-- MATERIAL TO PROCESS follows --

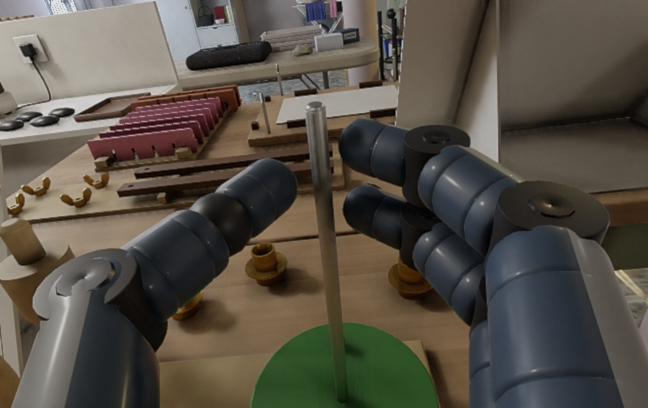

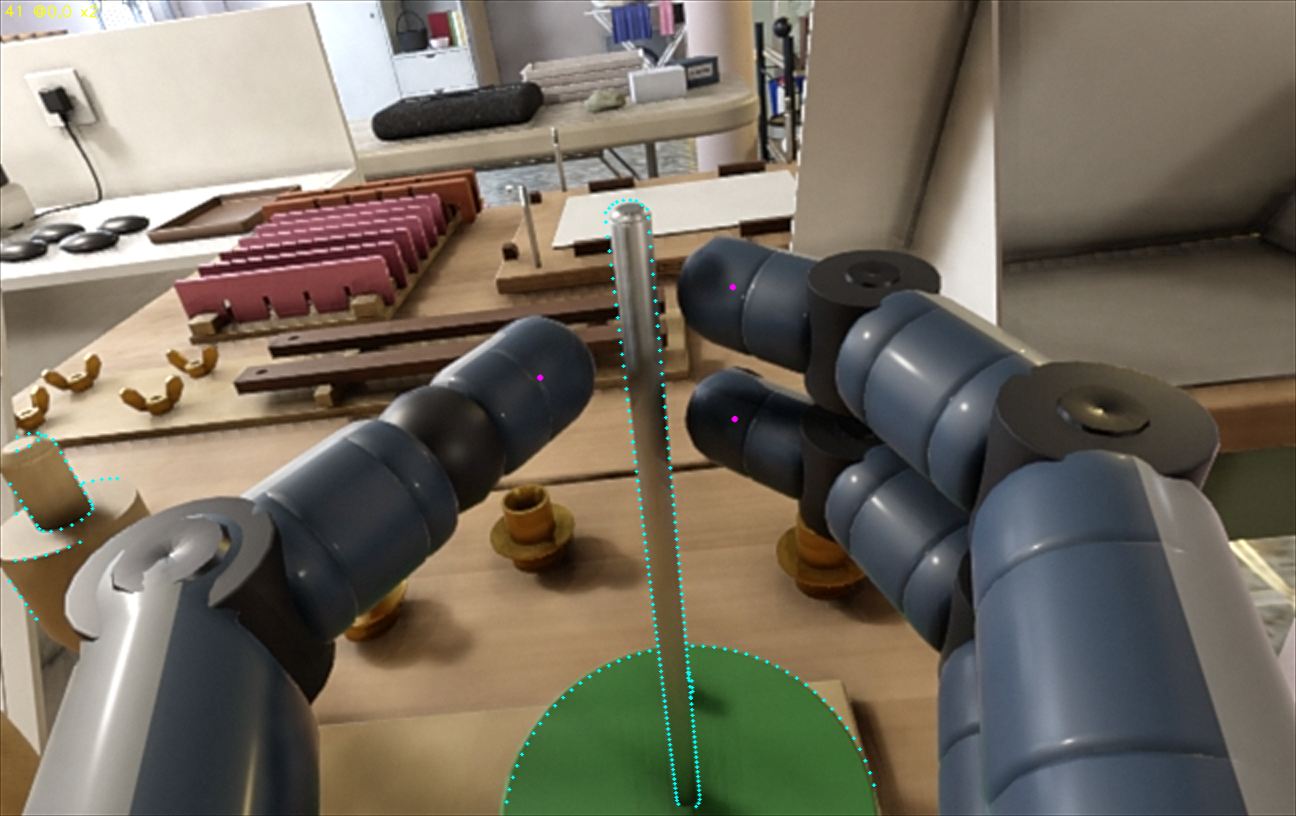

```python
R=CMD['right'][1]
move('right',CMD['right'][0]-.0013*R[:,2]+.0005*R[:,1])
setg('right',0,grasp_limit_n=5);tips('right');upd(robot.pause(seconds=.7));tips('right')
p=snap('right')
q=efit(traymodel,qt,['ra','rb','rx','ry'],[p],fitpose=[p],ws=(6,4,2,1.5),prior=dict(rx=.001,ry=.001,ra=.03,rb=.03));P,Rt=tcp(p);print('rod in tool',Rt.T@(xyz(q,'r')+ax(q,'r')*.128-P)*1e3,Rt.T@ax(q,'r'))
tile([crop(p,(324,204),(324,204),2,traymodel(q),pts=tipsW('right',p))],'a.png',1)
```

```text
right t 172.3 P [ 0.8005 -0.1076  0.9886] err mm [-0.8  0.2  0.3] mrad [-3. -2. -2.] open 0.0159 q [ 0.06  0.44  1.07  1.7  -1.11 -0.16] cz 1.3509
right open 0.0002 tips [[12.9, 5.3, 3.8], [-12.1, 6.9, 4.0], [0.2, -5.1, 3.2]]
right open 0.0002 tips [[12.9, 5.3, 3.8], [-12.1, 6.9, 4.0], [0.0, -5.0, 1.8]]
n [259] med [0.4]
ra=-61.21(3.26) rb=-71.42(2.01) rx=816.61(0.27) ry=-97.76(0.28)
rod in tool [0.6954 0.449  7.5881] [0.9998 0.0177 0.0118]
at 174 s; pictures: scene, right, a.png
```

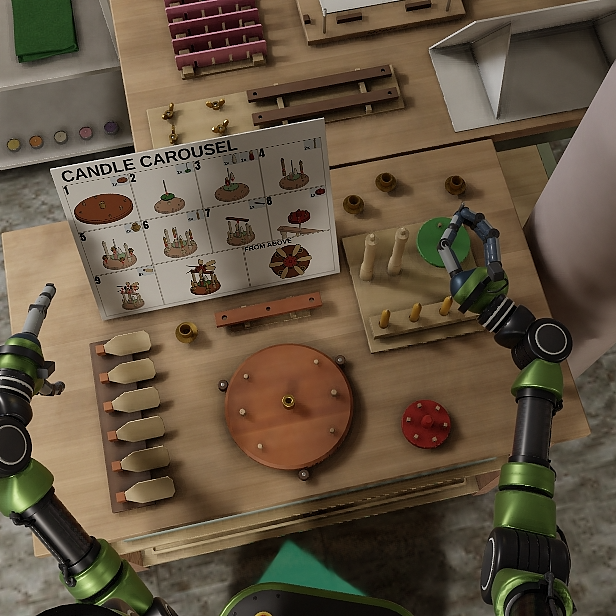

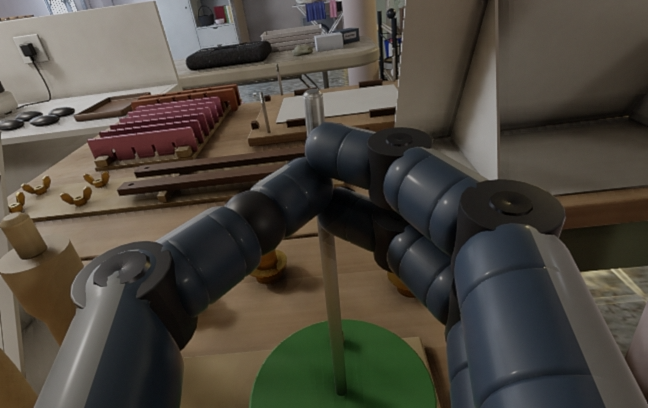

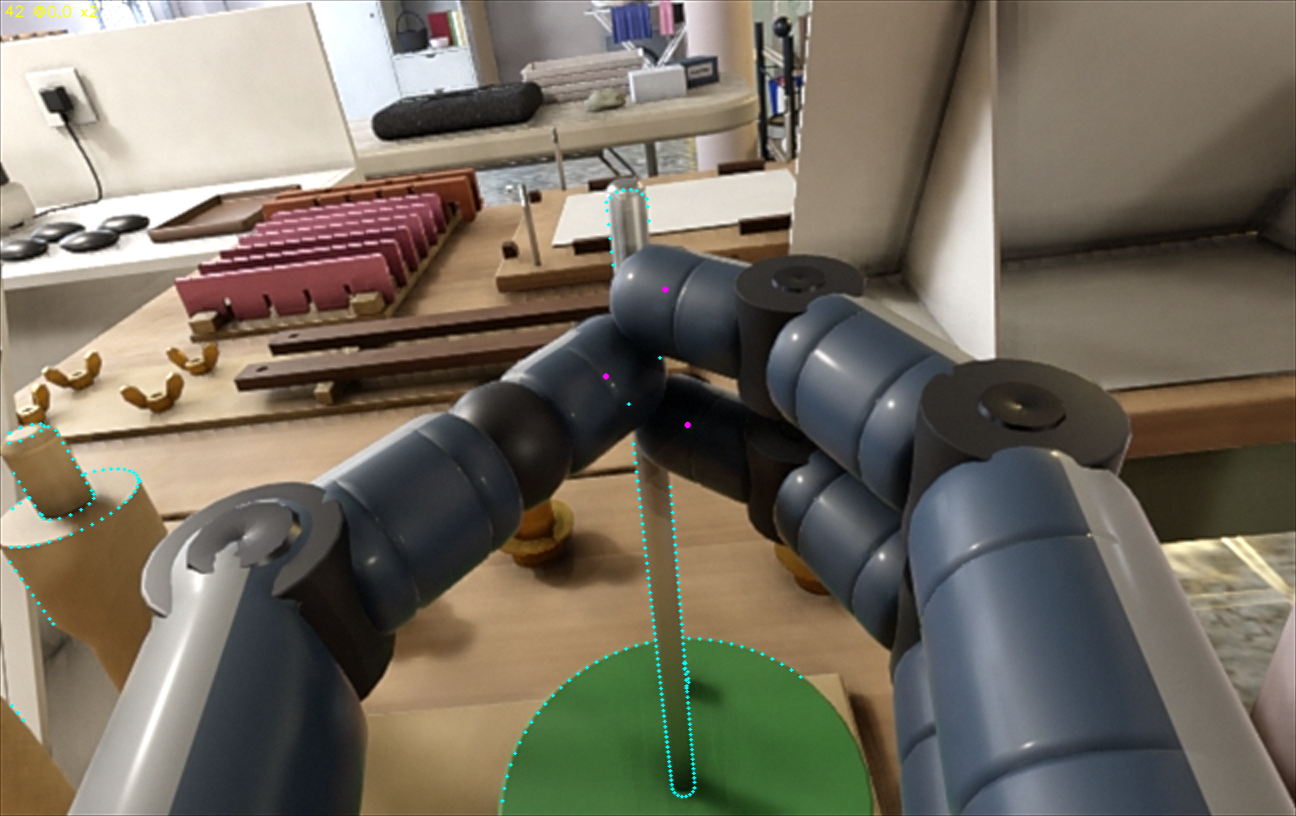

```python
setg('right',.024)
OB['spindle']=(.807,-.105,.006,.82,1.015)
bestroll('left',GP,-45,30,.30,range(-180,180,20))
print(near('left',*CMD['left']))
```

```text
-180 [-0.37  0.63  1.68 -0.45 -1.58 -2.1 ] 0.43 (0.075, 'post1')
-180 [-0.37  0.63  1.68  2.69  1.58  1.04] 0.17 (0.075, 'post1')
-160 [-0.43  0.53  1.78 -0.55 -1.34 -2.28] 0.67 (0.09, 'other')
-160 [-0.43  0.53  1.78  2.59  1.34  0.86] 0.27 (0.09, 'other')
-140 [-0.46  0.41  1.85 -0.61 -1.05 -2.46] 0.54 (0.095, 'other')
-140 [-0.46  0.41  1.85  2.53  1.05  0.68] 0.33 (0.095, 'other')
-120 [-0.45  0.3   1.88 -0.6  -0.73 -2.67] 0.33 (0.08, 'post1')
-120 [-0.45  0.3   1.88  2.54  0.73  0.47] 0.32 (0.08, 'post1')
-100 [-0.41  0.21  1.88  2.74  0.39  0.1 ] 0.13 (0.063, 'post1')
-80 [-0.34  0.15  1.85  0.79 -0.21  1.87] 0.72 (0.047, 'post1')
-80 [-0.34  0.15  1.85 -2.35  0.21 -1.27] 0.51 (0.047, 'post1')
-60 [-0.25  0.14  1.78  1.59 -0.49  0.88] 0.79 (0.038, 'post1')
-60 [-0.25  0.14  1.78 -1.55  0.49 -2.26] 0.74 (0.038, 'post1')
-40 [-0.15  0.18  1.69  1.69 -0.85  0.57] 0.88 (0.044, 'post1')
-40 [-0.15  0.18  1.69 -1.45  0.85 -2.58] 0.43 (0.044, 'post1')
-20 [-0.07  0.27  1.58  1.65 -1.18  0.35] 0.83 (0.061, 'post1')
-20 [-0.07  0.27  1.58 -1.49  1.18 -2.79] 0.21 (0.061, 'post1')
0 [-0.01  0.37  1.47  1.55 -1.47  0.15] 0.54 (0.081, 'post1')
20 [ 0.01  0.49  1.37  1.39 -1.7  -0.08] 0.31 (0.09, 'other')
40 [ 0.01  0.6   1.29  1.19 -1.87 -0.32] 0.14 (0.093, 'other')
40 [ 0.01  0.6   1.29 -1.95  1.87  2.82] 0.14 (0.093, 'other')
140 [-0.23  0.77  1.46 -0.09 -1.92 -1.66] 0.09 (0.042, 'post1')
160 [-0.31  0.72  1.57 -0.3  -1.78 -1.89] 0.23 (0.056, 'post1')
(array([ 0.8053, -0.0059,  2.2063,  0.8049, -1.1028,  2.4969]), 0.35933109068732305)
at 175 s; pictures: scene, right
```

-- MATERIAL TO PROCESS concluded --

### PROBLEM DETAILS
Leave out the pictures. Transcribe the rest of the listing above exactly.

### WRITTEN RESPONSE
```python
R=CMD['right'][1]
move('right',CMD['right'][0]-.0013*R[:,2]+.0005*R[:,1])
setg('right',0,grasp_limit_n=5);tips('right');upd(robot.pause(seconds=.7));tips('right')
p=snap('right')
q=efit(traymodel,qt,['ra','rb','rx','ry'],[p],fitpose=[p],ws=(6,4,2,1.5),prior=dict(rx=.001,ry=.001,ra=.03,rb=.03));P,Rt=tcp(p);print('rod in tool',Rt.T@(xyz(q,'r')+ax(q,'r')*.128-P)*1e3,Rt.T@ax(q,'r'))
tile([crop(p,(324,204),(324,204),2,traymodel(q),pts=tipsW('right',p))],'a.png',1)
```

```text
right t 172.3 P [ 0.8005 -0.1076  0.9886] err mm [-0.8  0.2  0.3] mrad [-3. -2. -2.] open 0.0159 q [ 0.06  0.44  1.07  1.7  -1.11 -0.16] cz 1.3509
right open 0.0002 tips [[12.9, 5.3, 3.8], [-12.1, 6.9, 4.0], [0.2, -5.1, 3.2]]
right open 0.0002 tips [[12.9, 5.3, 3.8], [-12.1, 6.9, 4.0], [0.0, -5.0, 1.8]]
n [259] med [0.4]
ra=-61.21(3.26) rb=-71.42(2.01) rx=816.61(0.27) ry=-97.76(0.28)
rod in tool [0.6954 0.449  7.5881] [0.9998 0.0177 0.0118]
at 174 s; pictures: scene, right, a.png
```




```python
setg('right',.024)
OB['spindle']=(.807,-.105,.006,.82,1.015)
bestroll('left',GP,-45,30,.30,range(-180,180,20))
print(near('left',*CMD['left']))
```

```text
-180 [-0.37  0.63  1.68 -0.45 -1.58 -2.1 ] 0.43 (0.075, 'post1')
-180 [-0.37  0.63  1.68  2.69  1.58  1.04] 0.17 (0.075, 'post1')
-160 [-0.43  0.53  1.78 -0.55 -1.34 -2.28] 0.67 (0.09, 'other')
-160 [-0.43  0.53  1.78  2.59  1.34  0.86] 0.27 (0.09, 'other')
-140 [-0.46  0.41  1.85 -0.61 -1.05 -2.46] 0.54 (0.095, 'other')
-140 [-0.46  0.41  1.85  2.53  1.05  0.68] 0.33 (0.095, 'other')
-120 [-0.45  0.3   1.88 -0.6  -0.73 -2.67] 0.33 (0.08, 'post1')
-120 [-0.45  0.3   1.88  2.54  0.73  0.47] 0.32 (0.08, 'post1')
-100 [-0.41  0.21  1.88  2.74  0.39  0.1 ] 0.13 (0.063, 'post1')
-80 [-0.34  0.15  1.85  0.79 -0.21  1.87] 0.72 (0.047, 'post1')
-80 [-0.34  0.15  1.85 -2.35  0.21 -1.27] 0.51 (0.047, 'post1')
-60 [-0.25  0.14  1.78  1.59 -0.49  0.88] 0.79 (0.038, 'post1')
-60 [-0.25  0.14  1.78 -1.55  0.49 -2.26] 0.74 (0.038, 'post1')
-40 [-0.15  0.18  1.69  1.69 -0.85  0.57] 0.88 (0.044, 'post1')
-40 [-0.15  0.18  1.69 -1.45  0.85 -2.58] 0.43 (0.044, 'post1')
-20 [-0.07  0.27  1.58  1.65 -1.18  0.35] 0.83 (0.061, 'post1')
-20 [-0.07  0.27  1.58 -1.49  1.18 -2.79] 0.21 (0.061, 'post1')
0 [-0.01  0.37  1.47  1.55 -1.47  0.15] 0.54 (0.081, 'post1')
20 [ 0.01  0.49  1.37  1.39 -1.7  -0.08] 0.31 (0.09, 'other')
40 [ 0.01  0.6   1.29  1.19 -1.87 -0.32] 0.14 (0.093, 'other')
40 [ 0.01  0.6   1.29 -1.95  1.87  2.82] 0.14 (0.093, 'other')
140 [-0.23  0.77  1.46 -0.09 -1.92 -1.66] 0.09 (0.042, 'post1')
160 [-0.31  0.72  1.57 -0.3  -1.78 -1.89] 0.23 (0.056, 'post1')
(array([ 0.8053, -0.0059,  2.2063,  0.8049, -1.1028,  2.4969]), 0.35933109068732305)
at 175 s; pictures: scene, right
```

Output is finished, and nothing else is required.